Saham adalah bukti kepemilikan atas sejumlah modal dalam suatu Perseroan (Perseoan Terbatas). Dengan demikian modal adalah tentang sesuatu yang abstrak yang lebih merupakan wujud kewajiban yang harus dipenuhi oleh seorang pendiri atau pemegang saham sebagai suatu bentuk prestasi yang harus dilaksanakan berdasarkan perjanjian pendirian Perseroan, sedangkan saham merefleksikan sesuatu hak yang merupakan benda yang dapat dikuasai dengan

hak milik, yang memiki wujud konkret, yang dapat dilihat dan dikuasai secara fisik oleh setiap pemegang saham dalam suatu Perseroan.

Agar bagian dari modal atau saham dapat diketahui siapa pemiliknya dan berapa jumlahnya, hal ini dicatat dalam daftar buku pemegang saham.

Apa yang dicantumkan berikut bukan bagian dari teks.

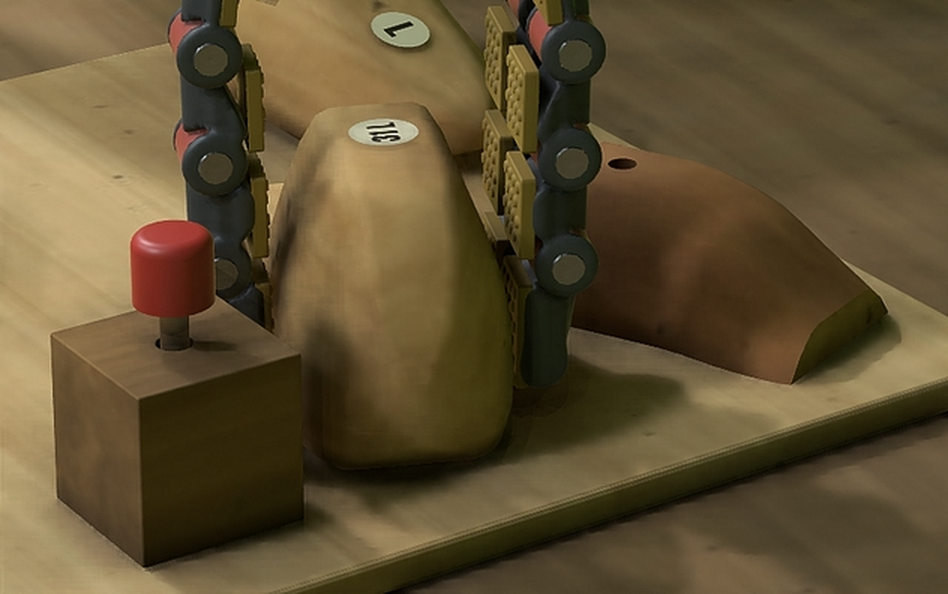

Dengan terkumpulnya modal tersebut, maka perusahaan dapat menjalankan aktivitasnya sesuai dengan maksud dan tujuan pendirian perusahaan yang umumya sudah dicantumkan dalam anggaran dasar Perseroan. Bila perusahaan untung, maka pemilik modal (pemegang saham) berhak menikmati keuntungan yang lebih dikenal dengan sebutan deviden. Besarnya deviden akan ditentukan dalam RUPS.

Oleh karena itu, tidaklah mengherankan jika para pelaku bisnis mempunyai suatu harapan badan usaha yang sedang dan akan dibangunnya kelak menjadi suatu badan usaha yang dapat diandalkan dalam berbisnis.

2. Pengalihan Hak Atas Saham

Saham merupakan modal Perseroan yang paling utama saat Perseroan didirikan. Sebagaimana dalam Pasal 31 ayat (1) UU PT45

45

UU PT Nomor 40 Tahun 2007, Op.Cit, Pasal 31 (1)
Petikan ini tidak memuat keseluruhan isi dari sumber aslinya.